And the first one that we'll cover is, kind of the one that comes to mind, is running the HR function in-house. And as simple as this sounds, it can look very different, depending on the size of your organization.

So, for example, a very small company with less than five employees may have an individual wearing many hats, then also wearing the HR hat to cover any function like payroll or administration. On the entire other end of the spectrum, you have larger organizations with more resources that may have an HR department full of either teams or individuals specializing in each area of HR.

Either way, these teams' organizations depend on technology and our staff to handle the level of complexity of HR for their organization internally. But they do have that technology to streamline HR processes and mitigate risks when it comes to compliance. That technology could look a little different depending on the organization. It could either be several point solutions or you could have just an all-in-one system that covers everything from HR, payroll and benefits, which, if you are one of those larger organizations with a lot of overlap and HR functions, it can be helpful to have a single system of record, especially if multiple people are making updates.

The next option is outsourcing HR services and this is commonly referred to as ASO or administrative service organizations. Again, this can mean different things, depending on the service provider, but essentially what you're getting is third party staffing to support the administration of your technology, your HR technology and providing a certain level of expertise.

So when you recognize that the running HR in-house is a little bit overwhelming, you may be able to partner with an ASO provider to address your specific needs. And this can range from outsourcing just specific areas of HR, like payroll, to the full end-to-end HR administration.

Some ASOs or outsourced HR services offer more transactional support, so if you want help with tax filing or HR and payroll auditing for, you know, just reassurance to stay compliant, those are available as well. So technology's still a huge part of this model but the difference here than option one is the third party staff is actually in the technology and executing your HR strategy for you. So it's really a service to compliment the technology that you've chosen and for the third option. I will turn it over to Josh.

Josh Newman:
Thank you, Catie. Okay, so third is PEO. So first, let's define a PEO a little bit. PEO is short for professional employer organization. PEOs are not monolithic though. So there are hundreds of PEOs out there. The descriptions that I provide throughout, you know, our session here, over the next half an hour or so, are going to more or less describe TriNet's PEO model, as well as other leading PEO models. There are certainly levels of comprehensiveness with TriNet and other leading PEOs, you know, on the end of the continuum of being more comprehensive.

So with that in mind, PEOs like TriNet offer a full-service HR solution covering the complete employee life cycle from hiring to offboarding. So payroll and benefits and risk compliance and the technology and people to support that all will fall under the capabilities of a top PEO like TriNet and its peers.

As we think about payroll, what does this mean? It means you're getting the technology for payroll. You're getting the support with the administration related to payroll, similar to what Catie was speaking about earlier, as it relates to the outsourced or ASO model, as well as the expertise for more complicated payroll topics or issues that you may have.

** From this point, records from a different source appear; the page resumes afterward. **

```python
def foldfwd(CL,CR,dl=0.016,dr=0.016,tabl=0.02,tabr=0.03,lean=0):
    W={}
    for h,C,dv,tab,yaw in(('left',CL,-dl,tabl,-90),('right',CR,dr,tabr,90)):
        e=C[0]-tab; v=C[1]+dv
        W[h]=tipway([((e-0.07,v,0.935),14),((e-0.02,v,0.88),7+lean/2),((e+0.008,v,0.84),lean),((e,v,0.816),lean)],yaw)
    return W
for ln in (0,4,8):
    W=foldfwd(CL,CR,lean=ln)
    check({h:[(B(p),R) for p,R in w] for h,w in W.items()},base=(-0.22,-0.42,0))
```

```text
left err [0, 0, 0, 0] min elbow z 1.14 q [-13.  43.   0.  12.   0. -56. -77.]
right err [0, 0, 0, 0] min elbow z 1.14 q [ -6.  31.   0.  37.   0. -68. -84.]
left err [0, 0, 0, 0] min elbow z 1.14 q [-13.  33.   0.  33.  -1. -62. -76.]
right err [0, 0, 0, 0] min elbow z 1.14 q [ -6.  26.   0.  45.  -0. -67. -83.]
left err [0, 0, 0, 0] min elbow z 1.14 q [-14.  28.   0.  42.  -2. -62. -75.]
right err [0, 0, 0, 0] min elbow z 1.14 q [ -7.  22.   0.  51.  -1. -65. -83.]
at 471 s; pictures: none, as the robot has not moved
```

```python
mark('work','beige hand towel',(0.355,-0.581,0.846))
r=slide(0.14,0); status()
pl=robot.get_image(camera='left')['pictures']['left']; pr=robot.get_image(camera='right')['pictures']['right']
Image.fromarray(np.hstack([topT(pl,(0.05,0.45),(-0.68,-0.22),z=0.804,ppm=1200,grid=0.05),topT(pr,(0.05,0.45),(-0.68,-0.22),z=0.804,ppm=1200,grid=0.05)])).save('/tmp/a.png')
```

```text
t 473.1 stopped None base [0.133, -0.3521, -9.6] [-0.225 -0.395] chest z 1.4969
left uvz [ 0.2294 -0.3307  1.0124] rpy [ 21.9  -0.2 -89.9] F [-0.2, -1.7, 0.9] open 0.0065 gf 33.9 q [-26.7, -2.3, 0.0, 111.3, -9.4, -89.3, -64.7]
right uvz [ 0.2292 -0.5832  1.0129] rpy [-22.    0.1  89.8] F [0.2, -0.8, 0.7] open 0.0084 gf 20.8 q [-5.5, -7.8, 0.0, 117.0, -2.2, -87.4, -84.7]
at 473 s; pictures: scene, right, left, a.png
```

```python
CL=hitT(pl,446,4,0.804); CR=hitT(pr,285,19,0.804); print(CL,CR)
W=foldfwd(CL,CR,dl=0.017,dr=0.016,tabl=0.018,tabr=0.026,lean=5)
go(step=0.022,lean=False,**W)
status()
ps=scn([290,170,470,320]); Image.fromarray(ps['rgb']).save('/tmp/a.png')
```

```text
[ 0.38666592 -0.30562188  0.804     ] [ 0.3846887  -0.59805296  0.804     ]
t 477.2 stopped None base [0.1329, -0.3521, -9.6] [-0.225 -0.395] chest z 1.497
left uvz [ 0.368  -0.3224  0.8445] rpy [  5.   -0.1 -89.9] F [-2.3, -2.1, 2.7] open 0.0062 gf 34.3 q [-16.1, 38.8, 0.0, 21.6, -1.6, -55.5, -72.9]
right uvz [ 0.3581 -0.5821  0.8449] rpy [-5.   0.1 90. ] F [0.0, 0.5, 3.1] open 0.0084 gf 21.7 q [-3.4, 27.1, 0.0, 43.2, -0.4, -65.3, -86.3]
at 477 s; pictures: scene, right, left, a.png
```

Benefits are definitely unique under the PEO model because you are getting access to the benefits that are sponsored by the PEO. And I am going to spend much more time on that later and why we believe that's a strength and a good thing.

Risk and compliance—there's a thorough offering as it relates to, and thorough capabilities, as it relates to risk and compliance in the PEO model, both in the sense that the PEO is handling a lot of compliance related items as it relates to being employer, payroll, benefits, HR compliance, as well as, I'm going to talk a little bit more about some things that are inherent to the PEO model that shift some of the employment related risk over to the PEO.

HR administration and guidance. So just what I mentioned earlier for payroll, the point would also apply to the benefits. You are getting that hands-on support for you and your employees as it relates to HR, but also payroll and benefits. But you're also getting expertise and guidance to help with the more complex or consultative and strategic areas of HR, payroll and benefits.

PEOs generally come with their own technology platform. In the case of TriNet, that is a really comprehensive technology platform that not only includes payroll and benefits administration, but a full HCM—things like performance management, expense management, learning management and the list goes on.

And last on the slide, we have this co-employment relationship. So this is what's binding this model together. And on this next slide, we're going to depict it and I'll talk through it a little bit more. So a lot of what the PEO is able to provide or many areas of what the PEO is able to provide is because of this co-employment model.

So when you, as a company, work with a PEO, the PEO becomes a co-employer of your employees. As the client company, you still retain all day-to-day decision making, retain all the control of your employees—hiring, firing, managing, etc. But the PEO becomes the employer of record as it relates to things like benefits and payroll taxes.

And this shows up in different cases. So when your employee goes to the doctor and shows the benefit card, the employer listed there would be the PEO. The payroll tax filings, your W-2s, the tax identification number, name of the employer in that case will show as the PEO.

It doesn't have a bearing on how you manage your employees. It's more behind the scenes. Your employees don't really see it, but there are those cases where it is more noticeable to your employees and in a couple of slides, we're going to get into, in more depth, what are some of the real advantages that come because of this model.

Catie:
So going into what you need to know before you decide on an option. We're going to look at some of the advantages and disadvantages of each. So, first, starting out with HR in-house, the first advantage that comes to mind is control. Having HR in-house gives you the ability to maintain control. Whether it's that leaner HR team or a robust HR department, you're hiring and managing these professionals, and they're closer to your employees, and they have a better pulse on your organization based on those interactions. Again, technology is a big part of this, so you are able to simplify and streamline most aspects of HR and also deliver a consumer-friendly experience for employees.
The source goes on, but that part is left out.